Breathalysers issued to Ropewalks bars

Clubbers in Liverpool's Ropewalks area may be asked to take a breath test before they are served after door supervisors were provided with breathalysers by the council.

The Citysafe initiative is part of a new campaign called "Say No to Drunks" which aims to stop people who have had too much to drink being served further alcohol.

"Say No to Drunks" has been developed to raise awareness that it is illegal to serve anybody who appears to be drunk and to ensure that the law is observed.

Bar staff who serve people who are drunk could be issued with a £90 fixed penalty notice and if it goes to court the fine could be up to £1,000 on conviction. Premises could also have their licence reviewed.

Around 25 bars and clubs in Ropewalks have agreed to take part in the pilot scheme which is being launched at Soho Bar in Concert Square from 4.30pm on Thursday 23 October.

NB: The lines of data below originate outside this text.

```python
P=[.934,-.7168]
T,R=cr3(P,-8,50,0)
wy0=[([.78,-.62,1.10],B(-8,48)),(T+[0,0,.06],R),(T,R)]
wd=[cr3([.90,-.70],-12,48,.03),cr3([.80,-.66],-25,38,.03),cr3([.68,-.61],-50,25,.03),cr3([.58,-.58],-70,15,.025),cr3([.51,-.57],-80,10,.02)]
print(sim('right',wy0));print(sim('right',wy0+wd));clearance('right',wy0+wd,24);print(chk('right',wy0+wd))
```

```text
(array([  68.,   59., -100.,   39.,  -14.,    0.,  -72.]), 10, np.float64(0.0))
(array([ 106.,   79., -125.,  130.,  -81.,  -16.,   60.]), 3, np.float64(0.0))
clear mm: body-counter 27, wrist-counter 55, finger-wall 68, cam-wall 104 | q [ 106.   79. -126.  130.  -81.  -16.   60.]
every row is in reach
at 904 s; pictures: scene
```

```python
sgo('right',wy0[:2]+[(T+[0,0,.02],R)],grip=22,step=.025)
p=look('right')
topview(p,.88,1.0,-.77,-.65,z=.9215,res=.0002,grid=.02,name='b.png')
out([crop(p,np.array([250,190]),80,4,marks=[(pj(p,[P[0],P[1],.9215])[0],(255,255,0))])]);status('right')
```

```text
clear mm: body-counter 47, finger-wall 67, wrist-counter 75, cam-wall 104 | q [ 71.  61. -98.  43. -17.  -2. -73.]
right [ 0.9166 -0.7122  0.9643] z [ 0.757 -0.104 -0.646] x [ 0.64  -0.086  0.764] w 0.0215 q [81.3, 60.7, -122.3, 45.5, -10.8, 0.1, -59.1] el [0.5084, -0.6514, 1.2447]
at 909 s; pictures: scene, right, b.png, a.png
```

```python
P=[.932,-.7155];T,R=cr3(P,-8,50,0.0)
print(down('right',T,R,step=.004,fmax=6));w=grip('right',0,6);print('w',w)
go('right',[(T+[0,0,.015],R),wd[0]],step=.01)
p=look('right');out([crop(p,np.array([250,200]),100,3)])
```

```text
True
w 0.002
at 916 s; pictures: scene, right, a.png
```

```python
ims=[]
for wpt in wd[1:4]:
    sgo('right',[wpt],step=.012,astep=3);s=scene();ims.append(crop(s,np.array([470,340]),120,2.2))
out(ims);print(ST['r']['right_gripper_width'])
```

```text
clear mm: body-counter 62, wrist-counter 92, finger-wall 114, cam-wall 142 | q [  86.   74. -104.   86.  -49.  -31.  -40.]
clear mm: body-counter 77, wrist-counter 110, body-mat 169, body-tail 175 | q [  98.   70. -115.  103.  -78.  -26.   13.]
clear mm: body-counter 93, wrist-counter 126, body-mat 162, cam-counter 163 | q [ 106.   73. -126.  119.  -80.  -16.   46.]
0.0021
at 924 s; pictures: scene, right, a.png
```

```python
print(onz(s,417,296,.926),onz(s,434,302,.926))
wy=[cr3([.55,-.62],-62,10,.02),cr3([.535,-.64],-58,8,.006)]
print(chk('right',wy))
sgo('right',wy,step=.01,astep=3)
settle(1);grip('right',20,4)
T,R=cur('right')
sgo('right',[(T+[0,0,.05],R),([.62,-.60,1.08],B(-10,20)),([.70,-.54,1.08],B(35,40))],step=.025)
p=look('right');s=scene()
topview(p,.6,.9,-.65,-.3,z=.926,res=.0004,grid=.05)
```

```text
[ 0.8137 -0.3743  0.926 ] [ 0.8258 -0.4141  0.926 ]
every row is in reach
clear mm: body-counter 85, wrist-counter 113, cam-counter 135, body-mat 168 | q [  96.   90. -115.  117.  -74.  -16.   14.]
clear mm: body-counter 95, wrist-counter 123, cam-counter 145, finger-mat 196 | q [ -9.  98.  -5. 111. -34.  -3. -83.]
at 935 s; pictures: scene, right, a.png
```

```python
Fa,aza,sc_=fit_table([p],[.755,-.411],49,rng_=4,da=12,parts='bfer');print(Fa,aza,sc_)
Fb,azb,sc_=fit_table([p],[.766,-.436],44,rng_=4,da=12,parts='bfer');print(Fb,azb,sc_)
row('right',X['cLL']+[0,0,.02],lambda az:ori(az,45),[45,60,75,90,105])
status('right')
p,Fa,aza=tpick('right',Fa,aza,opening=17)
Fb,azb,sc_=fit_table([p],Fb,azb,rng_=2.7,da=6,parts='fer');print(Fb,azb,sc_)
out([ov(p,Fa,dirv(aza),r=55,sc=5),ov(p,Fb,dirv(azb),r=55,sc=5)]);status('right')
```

The move highlights the ongoing tension between residents and bar operators within the city centre, which has seen discussions over how to ensure limited noise pollution while developing the night-time economy.

The breathalysers, which are similar to devices used by the police, will only be used sparingly by bar staff on customers who they believe have had too much to drink and are one of a number of tests which can be applied for judging whether they should be served.

Cllr Roz Gladden, deputy Mayor and cabinet member for social care and health said: "Unfortunately, you can see people worse for wear through drink in Liverpool's night time economy. We know that people 'preloading' – drinking before they go out – significantly adds to this problem.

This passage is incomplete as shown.